Dios habló, habla y seguirá hablando a los hombres y mujeres de todos los tiempos. Por consiguiente, también hoy. Dios tiene también su propia historia. Siendo eterno, su historia es historia de amor. Y de pronto Dios se metió, y metido sigue, en la historia del ser humano. También hoy Dios sigue conduciéndonos a la salvación. Es Él quien conduce la Historia de la Salvación. Dios es universal, en consecuencia, no es patrimonio de nadie en particular. Nadie tiene la exclusiva de Dios. Ni judíos, ni cristianos, ni musulmanes. Nadie. Dios es amor. Nosotros, todos sin excepción, aún los no creyentes, y los contrarios a Dios, somos partícipes de su amor.

En el mundo actual, tan lleno de ruidos y voces incoherentes, no es fácil escuchar o distinguir su voz. Esto la Iglesia lo sabe muy bien. Y sabe, por consiguiente, que se necesita un esfuerzo grande y continuo para atisbar los signos de los tiempos y conocer la voluntad de Dios.

Hay tres tipos de personas particularmente sensibles para captar los signos de los tiempos: son los pensadores, los poetas y los santos. No importa el orden en que los coloquemos. Estos tres pertenecen al selecto grupo de la gente sensible para captar los signos de los tiempos.

Naturalmente, en estos tres no entran los políticos, aunque pueda haber honrosas excepciones. Quedan descartados. Metidos en el ruido y en los negocios del mundo, es difícil tener, como en un violín, las cuerdas bien templadas para sentir las vibraciones más sutiles y sensibles de la humanidad.

El Espíritu de Dios que conduce la historia de la salvación sigue revelándose, en primer lugar, en la Iglesia. De ahí que el concilio Vaticano II haya intentado identificar los problemas principales del mundo de hoy, y haya expresado su posición diáfana en constituciones y decretos. Otra cosa es que el “mundo de los ruidos y voces inconexas” quiera enterarse. El ser humano necesita, como del alimento diario, de la espiritualidad. Es la espiritualidad la que da sentido al ser humano llevándolo hacia su destino transcendente y eterno. Y la Iglesia no ha dejado de recordarlo en sus dos mil años de historia.

Cristo va realizando la Salvación, de modo muy particular, en la Iglesia.

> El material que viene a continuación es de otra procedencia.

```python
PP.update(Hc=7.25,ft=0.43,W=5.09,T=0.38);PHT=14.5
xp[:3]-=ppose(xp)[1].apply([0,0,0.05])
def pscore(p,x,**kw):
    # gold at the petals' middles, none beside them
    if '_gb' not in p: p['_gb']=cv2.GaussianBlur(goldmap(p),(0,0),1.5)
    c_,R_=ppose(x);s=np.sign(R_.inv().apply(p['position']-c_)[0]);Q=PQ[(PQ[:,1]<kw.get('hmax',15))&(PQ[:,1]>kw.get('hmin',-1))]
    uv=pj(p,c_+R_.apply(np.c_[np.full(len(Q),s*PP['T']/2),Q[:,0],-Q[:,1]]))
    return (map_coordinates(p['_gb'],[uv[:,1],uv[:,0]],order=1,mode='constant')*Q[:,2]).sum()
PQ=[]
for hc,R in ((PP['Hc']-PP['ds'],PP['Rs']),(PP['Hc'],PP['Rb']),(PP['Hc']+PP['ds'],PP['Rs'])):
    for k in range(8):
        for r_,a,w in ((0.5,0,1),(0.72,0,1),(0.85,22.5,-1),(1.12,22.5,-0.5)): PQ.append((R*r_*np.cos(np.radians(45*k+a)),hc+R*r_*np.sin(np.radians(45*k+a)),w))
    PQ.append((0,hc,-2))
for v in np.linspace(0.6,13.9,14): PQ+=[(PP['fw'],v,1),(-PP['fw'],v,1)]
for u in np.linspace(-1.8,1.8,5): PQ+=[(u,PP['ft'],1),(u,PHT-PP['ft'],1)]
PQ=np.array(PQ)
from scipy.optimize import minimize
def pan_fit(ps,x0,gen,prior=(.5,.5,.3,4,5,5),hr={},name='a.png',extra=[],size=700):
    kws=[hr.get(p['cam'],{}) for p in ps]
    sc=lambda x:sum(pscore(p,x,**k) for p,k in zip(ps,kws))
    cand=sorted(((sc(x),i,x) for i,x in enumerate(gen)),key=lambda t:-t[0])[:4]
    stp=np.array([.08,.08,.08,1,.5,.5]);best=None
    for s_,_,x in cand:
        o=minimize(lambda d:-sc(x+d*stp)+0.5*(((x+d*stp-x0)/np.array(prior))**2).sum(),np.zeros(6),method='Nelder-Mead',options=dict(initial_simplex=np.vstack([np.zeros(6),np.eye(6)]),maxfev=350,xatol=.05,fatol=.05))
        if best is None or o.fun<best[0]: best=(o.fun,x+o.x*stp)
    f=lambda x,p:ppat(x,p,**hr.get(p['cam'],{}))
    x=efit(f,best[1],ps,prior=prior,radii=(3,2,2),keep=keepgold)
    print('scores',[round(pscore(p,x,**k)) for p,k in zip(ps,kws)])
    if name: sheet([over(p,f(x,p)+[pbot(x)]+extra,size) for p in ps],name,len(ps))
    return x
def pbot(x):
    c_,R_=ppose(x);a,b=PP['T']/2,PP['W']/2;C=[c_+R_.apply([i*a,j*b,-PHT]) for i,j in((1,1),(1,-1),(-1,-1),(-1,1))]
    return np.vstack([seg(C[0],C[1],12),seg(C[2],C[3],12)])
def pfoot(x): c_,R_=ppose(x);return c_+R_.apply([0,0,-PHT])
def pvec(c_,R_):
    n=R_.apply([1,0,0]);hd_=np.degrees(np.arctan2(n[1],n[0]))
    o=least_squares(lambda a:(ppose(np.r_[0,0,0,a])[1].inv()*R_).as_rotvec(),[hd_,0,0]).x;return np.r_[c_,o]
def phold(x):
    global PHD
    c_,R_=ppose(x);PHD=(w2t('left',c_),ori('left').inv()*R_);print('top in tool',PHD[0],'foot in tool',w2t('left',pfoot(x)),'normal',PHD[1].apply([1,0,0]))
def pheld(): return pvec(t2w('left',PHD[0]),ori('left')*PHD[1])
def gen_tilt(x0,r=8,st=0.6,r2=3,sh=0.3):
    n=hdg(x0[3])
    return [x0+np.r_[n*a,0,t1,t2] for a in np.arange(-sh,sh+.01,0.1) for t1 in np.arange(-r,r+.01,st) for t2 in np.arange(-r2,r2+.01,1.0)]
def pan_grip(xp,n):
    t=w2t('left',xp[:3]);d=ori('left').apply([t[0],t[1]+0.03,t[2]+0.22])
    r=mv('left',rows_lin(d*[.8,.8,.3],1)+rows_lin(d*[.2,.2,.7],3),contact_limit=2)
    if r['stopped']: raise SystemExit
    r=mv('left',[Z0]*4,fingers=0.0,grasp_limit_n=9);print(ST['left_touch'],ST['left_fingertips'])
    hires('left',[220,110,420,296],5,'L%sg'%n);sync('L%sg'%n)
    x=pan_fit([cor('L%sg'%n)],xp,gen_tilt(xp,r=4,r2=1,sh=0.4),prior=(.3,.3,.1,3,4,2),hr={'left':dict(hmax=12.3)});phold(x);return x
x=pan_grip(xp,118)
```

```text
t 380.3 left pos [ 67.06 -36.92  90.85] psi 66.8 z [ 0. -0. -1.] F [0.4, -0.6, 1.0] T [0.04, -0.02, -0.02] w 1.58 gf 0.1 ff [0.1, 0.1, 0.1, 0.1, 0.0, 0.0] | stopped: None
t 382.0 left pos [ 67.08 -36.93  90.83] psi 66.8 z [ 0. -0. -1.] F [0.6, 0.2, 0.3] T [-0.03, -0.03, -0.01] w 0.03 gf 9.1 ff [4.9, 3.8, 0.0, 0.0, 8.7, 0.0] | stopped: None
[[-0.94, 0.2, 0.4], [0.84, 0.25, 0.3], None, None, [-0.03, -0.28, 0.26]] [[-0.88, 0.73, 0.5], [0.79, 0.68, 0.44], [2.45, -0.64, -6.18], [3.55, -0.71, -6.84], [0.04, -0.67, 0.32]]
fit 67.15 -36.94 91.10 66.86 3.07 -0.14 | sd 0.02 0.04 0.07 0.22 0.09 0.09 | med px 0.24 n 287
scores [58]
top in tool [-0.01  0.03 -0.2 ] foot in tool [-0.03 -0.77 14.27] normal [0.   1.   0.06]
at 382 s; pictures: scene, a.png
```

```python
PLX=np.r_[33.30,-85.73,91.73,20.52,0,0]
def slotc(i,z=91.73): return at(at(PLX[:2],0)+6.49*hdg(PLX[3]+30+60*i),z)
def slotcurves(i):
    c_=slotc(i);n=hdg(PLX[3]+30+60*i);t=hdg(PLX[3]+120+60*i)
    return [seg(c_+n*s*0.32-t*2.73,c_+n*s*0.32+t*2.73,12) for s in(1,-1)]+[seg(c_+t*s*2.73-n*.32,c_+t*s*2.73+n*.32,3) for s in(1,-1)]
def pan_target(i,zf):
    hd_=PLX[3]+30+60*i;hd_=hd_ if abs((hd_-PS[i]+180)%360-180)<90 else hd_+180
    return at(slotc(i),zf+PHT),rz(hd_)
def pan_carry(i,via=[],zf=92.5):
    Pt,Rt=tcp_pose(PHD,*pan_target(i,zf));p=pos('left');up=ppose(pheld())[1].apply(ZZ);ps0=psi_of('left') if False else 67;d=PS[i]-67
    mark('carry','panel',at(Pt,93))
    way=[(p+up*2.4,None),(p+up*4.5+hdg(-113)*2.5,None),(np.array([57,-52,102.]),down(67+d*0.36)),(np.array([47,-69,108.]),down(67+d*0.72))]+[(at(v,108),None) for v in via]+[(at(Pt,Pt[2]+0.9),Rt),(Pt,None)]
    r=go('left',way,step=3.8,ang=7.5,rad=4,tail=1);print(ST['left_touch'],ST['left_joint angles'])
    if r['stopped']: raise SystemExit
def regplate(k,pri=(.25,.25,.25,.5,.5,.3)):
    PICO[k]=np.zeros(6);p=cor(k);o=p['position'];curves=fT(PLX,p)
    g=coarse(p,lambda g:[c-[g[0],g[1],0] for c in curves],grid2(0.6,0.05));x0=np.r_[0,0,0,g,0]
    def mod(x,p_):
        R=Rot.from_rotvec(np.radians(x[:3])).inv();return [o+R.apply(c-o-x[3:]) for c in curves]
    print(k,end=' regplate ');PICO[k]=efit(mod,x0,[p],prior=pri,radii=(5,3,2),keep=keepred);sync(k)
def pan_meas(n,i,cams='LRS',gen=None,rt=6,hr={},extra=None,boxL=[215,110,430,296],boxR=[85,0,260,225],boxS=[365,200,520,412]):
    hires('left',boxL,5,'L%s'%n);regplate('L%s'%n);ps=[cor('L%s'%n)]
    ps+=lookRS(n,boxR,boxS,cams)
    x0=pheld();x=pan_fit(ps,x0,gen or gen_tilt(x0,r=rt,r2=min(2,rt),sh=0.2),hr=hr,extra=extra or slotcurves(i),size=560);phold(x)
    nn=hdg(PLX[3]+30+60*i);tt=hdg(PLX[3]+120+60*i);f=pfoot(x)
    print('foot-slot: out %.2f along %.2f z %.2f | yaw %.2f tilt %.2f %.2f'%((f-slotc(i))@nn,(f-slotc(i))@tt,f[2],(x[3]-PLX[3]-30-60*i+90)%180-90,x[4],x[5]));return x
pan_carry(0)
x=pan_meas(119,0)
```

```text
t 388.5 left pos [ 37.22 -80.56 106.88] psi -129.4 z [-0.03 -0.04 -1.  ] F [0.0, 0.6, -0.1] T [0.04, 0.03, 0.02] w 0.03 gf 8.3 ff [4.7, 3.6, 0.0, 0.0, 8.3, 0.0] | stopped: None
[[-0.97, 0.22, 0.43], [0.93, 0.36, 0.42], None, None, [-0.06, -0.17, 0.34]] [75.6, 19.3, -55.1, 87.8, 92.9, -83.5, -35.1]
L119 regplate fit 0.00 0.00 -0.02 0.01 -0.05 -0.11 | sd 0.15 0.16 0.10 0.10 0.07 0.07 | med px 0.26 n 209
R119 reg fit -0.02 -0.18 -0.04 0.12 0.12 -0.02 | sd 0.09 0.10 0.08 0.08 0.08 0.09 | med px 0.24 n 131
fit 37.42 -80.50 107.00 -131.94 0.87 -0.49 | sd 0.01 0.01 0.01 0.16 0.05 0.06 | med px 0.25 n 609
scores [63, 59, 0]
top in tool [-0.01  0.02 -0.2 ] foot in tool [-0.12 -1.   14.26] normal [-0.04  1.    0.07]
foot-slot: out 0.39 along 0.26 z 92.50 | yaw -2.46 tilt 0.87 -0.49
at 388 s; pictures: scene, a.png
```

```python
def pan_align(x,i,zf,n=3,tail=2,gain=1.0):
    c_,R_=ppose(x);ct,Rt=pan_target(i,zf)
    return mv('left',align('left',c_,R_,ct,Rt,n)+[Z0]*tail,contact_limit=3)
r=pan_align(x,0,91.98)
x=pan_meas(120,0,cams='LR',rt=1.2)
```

De ahí que la Iglesia, que no sabe de fronteras porque es universal, ni es patrimonio de nadie porque es de todos y para todos, hermane a todos los seres humanos sin distinción de colores, razas, lenguas, nacionalidades, culturas, incluso religiones, tratando de ayudarles a conseguir la salvación que Dios en Cristo ofrece a todos sin excepción.